If you knew you were having your last meal where/what would you eat?
OK, to make sure that the MOD's do not get involved, I would recruit Patty Constantine to do her take on Trout Almandine, and live with that for however long the world existed.
If I could not do that, it would probably be Chef Frank Brigtsen’s and let him choose what was to be served.
Next, it would be Galatoire’s and I’d stand in line (so long as the bomb did not drop while I was waiting for a table!) so I could dine downstairs. Too often, we’ve had to make reservations, because of those danged time constraints. I’d make sure to wear my white linen suit and enjoy the “full-deal.”
Matter of fact, I’d probably do NOLA, if I knew what the “morning after,” was likely to bring, and the heck with those Michelin stars elsewhere. I’ve done them, and many were great. Still, if it WAS my last meal, it would be in NOLA, without equivocation - this is not to slight great chefs anywhere, but would be my personal choice.
re: Bill Hunt
"so long as the bomb did not drop while I was waiting for a table!"
are you referring to the amount of alcohol consumed??? I always say it's time to go home before the bomb goes off...meaning the libatious point of no return.
and yes, my last supper before going to the chair would be at Galatoire's, since I can eat and drink all day w/no interruption of service.
I believe I would do a bit of a "progressive meal" and eat myself silly! I would start with the turtle soup at Commander's, as well as a Sazerac and would take my sweet time eating my soup and drinking in the garden room. I would probably proceed to Casamento's where I would polish off 1/2 a dozen oysters and wash them down with a cold Abita Amber.
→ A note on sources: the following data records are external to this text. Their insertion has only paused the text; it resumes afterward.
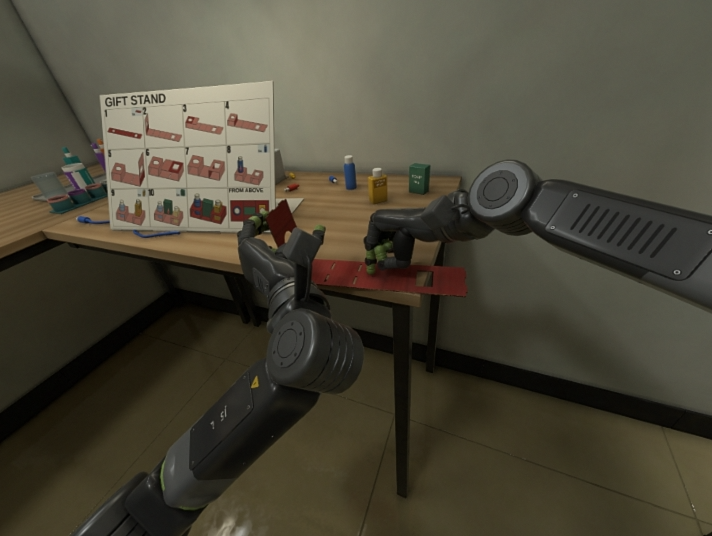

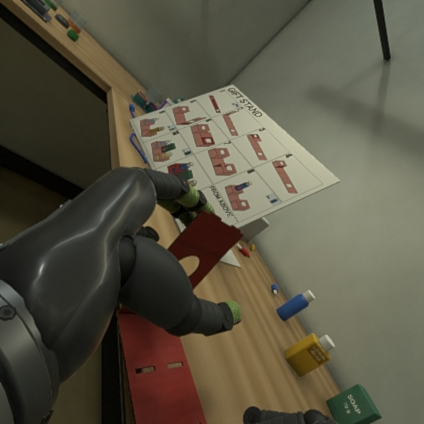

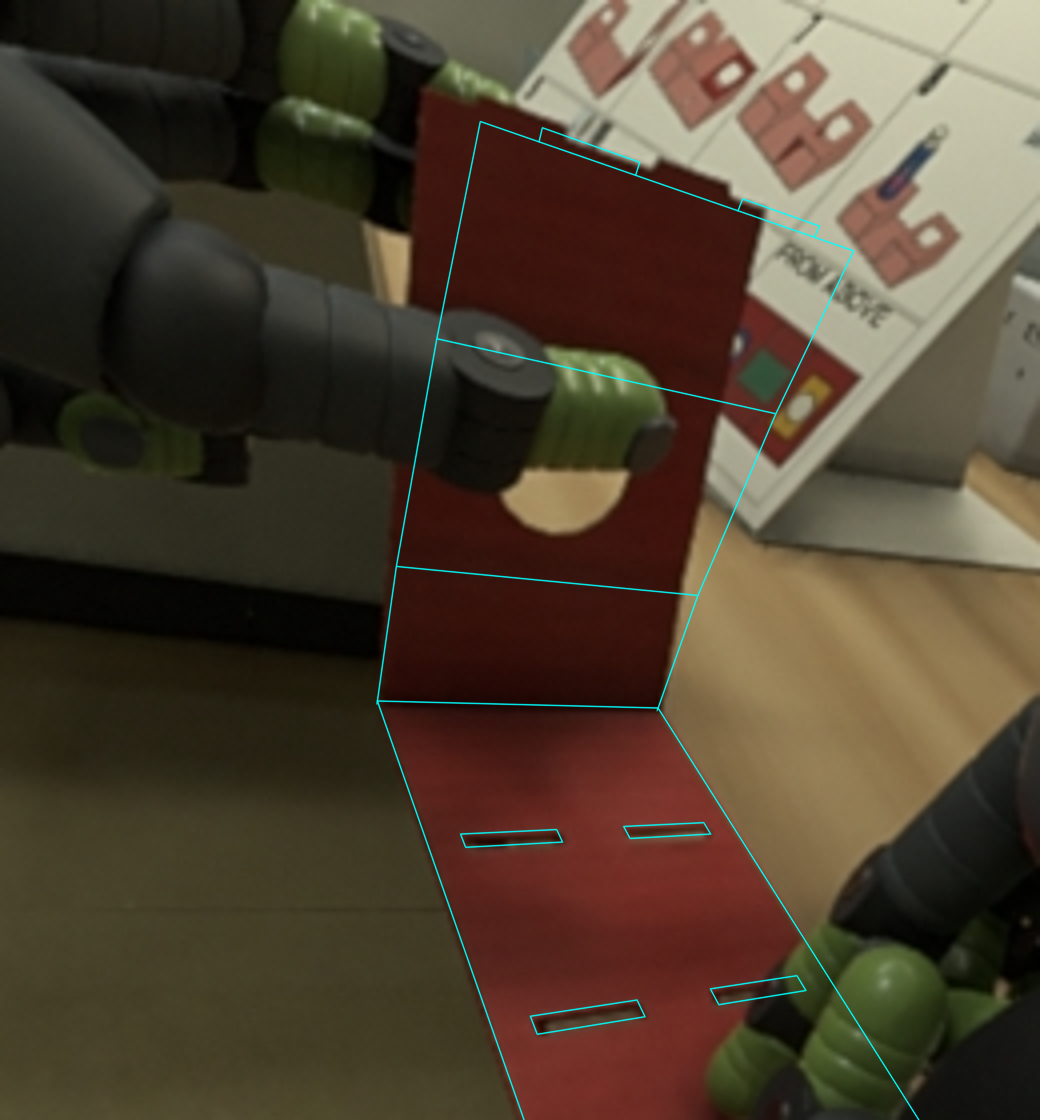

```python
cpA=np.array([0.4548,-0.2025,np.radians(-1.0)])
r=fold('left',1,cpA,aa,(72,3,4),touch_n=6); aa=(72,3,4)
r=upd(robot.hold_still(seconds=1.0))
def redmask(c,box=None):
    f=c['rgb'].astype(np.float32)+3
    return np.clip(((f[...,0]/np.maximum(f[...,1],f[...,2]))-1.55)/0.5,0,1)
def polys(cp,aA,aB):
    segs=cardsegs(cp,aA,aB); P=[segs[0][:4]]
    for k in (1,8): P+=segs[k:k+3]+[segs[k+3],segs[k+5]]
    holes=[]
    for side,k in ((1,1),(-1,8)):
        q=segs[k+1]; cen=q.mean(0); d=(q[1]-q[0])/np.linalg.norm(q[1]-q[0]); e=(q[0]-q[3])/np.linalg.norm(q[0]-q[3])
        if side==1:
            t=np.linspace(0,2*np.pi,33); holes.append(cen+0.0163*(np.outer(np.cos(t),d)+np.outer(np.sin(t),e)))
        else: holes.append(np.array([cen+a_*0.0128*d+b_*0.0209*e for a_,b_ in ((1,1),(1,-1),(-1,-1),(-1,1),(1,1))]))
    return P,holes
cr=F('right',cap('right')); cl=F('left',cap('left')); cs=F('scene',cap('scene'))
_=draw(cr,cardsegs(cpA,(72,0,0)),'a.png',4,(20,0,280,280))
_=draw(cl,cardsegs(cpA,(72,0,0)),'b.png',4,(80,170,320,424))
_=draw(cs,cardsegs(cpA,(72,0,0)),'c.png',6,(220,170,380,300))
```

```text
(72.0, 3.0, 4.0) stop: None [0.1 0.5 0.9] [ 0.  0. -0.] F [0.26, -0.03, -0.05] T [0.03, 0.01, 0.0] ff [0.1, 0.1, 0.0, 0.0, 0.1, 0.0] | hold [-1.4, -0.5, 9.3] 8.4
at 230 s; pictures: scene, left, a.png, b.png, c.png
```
I am certain I would be feeling a bit stuffed, but my oddessy would not end. I would go to the Big Fisherman, pick up a sack of crawfish and head out to the Fly to watch the river and enjoy my last day. Perhaps a nap would be in order so that I could proceed to my next course. I would probably then head on to Brigstens to order the duck and a bottle of 82 Latour and would relish every last bite. Of course I would make friends by sharing my bottle with other diners. Stella would be my next stop, where I would gorge myself on the Chef's Menu and beg for a Stilton encrusted filet. Of course I would request that the sommelier provide a wine for each course. I would have to fit in a fried oyster po boy from Parkway for my first dessert course and would probably head to Brocato's for a lemon ice and a cannoli. My final course would be to sit downstairs at Galatoires, enjoy a few more Sazerac's and good company, and to be thrilled that while I would no longer be a size 8 after the end of the feast, it didnt matter a bit. What a way to go!
Pardon the interruption but please keep your replies limited to New Orleans restaurants, so that we can keep this board focused on local chow. If you want to expand the geographic scope of the replies, you are welcome to start a thread on the General Topics board.
re: The Chowhound Team
Umm, excuse me, but Popeye's IS a New Orleans restaurant. Yes, yes, I know that it is a nationwide chain nowadays; but trust me, the out of town sites are not the same! I know exactly what hazelhurst means - there's something about Al's original recipe that simply does not travel outside the parish limits. It is sinfully delicious and deadly to my cholesterol-clogged arteries, but for a last gasp totally worth it!
I'd choose Galatoire's, and not because the food is the best I've ever had (although I've loved eating there over the years) but because the right meal on the right day with the right friends adds up to an experience that's greater than the sum of its parts. I've had wonderful, wonderful times at Galatoire's.
For my LAST meal (admittedly more food than any six people could consume) I'd start with a couple of Sazeracs. Then onto Soufflé Potatoes and Fried Eggplant with Bernaise, the Grand Gouté (Shrimp Rémoulade, Crabmeat Maison, Crawfish Maison and Oysters en Brochette), Oysters Rockefeller, Seafood Gumbo (one of my favorites in the city), Softshell Crab Meunière OR pompano garnished with sautéed crabmeat, a tomato and onion salad, and plenty of hot French Bread.
I've always thought desserts were Galatoire's weak link, but I'd order bread pudding anyway, and end with Café Brûlot.
And if that meal didn't send me into cardiac arrest, you could blindfold and shoot me, and I'd die happy.